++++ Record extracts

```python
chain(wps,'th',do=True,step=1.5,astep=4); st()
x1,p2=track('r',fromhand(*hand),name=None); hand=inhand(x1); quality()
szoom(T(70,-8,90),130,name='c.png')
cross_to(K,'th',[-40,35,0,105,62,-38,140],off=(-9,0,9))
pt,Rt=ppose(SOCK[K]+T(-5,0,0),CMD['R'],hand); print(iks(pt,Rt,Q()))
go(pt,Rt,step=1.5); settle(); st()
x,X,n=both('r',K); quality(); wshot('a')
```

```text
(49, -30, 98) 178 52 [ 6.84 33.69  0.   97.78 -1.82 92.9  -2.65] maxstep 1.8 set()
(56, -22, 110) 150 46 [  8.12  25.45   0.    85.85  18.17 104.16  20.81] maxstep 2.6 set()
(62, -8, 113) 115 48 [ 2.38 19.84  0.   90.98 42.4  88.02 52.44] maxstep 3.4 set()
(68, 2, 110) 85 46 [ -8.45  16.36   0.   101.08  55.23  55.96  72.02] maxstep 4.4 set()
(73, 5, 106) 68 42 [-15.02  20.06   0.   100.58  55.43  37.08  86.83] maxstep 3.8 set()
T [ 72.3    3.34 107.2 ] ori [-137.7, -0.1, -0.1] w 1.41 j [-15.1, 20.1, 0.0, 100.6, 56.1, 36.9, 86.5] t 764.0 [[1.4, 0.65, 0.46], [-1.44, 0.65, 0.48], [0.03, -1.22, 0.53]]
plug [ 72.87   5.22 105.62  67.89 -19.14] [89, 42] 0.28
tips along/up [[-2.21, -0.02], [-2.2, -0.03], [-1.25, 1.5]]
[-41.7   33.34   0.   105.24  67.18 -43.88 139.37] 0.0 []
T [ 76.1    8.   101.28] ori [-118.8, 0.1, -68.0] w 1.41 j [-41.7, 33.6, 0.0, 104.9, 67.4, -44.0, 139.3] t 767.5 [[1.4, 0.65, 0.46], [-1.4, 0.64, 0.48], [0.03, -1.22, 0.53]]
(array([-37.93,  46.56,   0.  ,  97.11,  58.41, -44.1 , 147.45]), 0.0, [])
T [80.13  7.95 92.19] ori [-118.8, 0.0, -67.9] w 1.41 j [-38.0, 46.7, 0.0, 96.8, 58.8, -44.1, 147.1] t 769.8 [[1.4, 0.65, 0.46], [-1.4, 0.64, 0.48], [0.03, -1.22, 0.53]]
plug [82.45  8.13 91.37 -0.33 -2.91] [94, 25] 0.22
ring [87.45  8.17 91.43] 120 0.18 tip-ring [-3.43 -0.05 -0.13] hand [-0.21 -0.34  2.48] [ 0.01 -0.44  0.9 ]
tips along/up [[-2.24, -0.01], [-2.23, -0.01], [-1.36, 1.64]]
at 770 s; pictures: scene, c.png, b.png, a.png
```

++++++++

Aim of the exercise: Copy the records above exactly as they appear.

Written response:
```python
chain(wps,'th',do=True,step=1.5,astep=4); st()
x1,p2=track('r',fromhand(*hand),name=None); hand=inhand(x1); quality()
szoom(T(70,-8,90),130,name='c.png')
cross_to(K,'th',[-40,35,0,105,62,-38,140],off=(-9,0,9))
pt,Rt=ppose(SOCK[K]+T(-5,0,0),CMD['R'],hand); print(iks(pt,Rt,Q()))
go(pt,Rt,step=1.5); settle(); st()
x,X,n=both('r',K); quality(); wshot('a')
```

```text
(49, -30, 98) 178 52 [ 6.84 33.69  0.   97.78 -1.82 92.9  -2.65] maxstep 1.8 set()
(56, -22, 110) 150 46 [  8.12  25.45   0.    85.85  18.17 104.16  20.81] maxstep 2.6 set()
(62, -8, 113) 115 48 [ 2.38 19.84  0.   90.98 42.4  88.02 52.44] maxstep 3.4 set()
(68, 2, 110) 85 46 [ -8.45  16.36   0.   101.08  55.23  55.96  72.02] maxstep 4.4 set()
(73, 5, 106) 68 42 [-15.02  20.06   0.   100.58  55.43  37.08  86.83] maxstep 3.8 set()
T [ 72.3    3.34 107.2 ] ori [-137.7, -0.1, -0.1] w 1.41 j [-15.1, 20.1, 0.0, 100.6, 56.1, 36.9, 86.5] t 764.0 [[1.4, 0.65, 0.46], [-1.44, 0.65, 0.48], [0.03, -1.22, 0.53]]
plug [ 72.87   5.22 105.62  67.89 -19.14] [89, 42] 0.28
tips along/up [[-2.21, -0.02], [-2.2, -0.03], [-1.25, 1.5]]
[-41.7   33.34   0.   105.24  67.18 -43.88 139.37] 0.0 []
T [ 76.1    8.   101.28] ori [-118.8, 0.1, -68.0] w 1.41 j [-41.7, 33.6, 0.0, 104.9, 67.4, -44.0, 139.3] t 767.5 [[1.4, 0.65, 0.46], [-1.4, 0.64, 0.48], [0.03, -1.22, 0.53]]
(array([-37.93,  46.56,   0.  ,  97.11,  58.41, -44.1 , 147.45]), 0.0, [])
T [80.13  7.95 92.19] ori [-118.8, 0.0, -67.9] w 1.41 j [-38.0, 46.7, 0.0, 96.8, 58.8, -44.1, 147.1] t 769.8 [[1.4, 0.65, 0.46], [-1.4, 0.64, 0.48], [0.03, -1.22, 0.53]]
plug [82.45  8.13 91.37 -0.33 -2.91] [94, 25] 0.22
ring [87.45  8.17 91.43] 120 0.18 tip-ring [-3.43 -0.05 -0.13] hand [-0.21 -0.34  2.48] [ 0.01 -0.44  0.9 ]
tips along/up [[-2.24, -0.01], [-2.23, -0.01], [-1.36, 1.64]]
at 770 s; pictures: scene, c.png, b.png, a.png
```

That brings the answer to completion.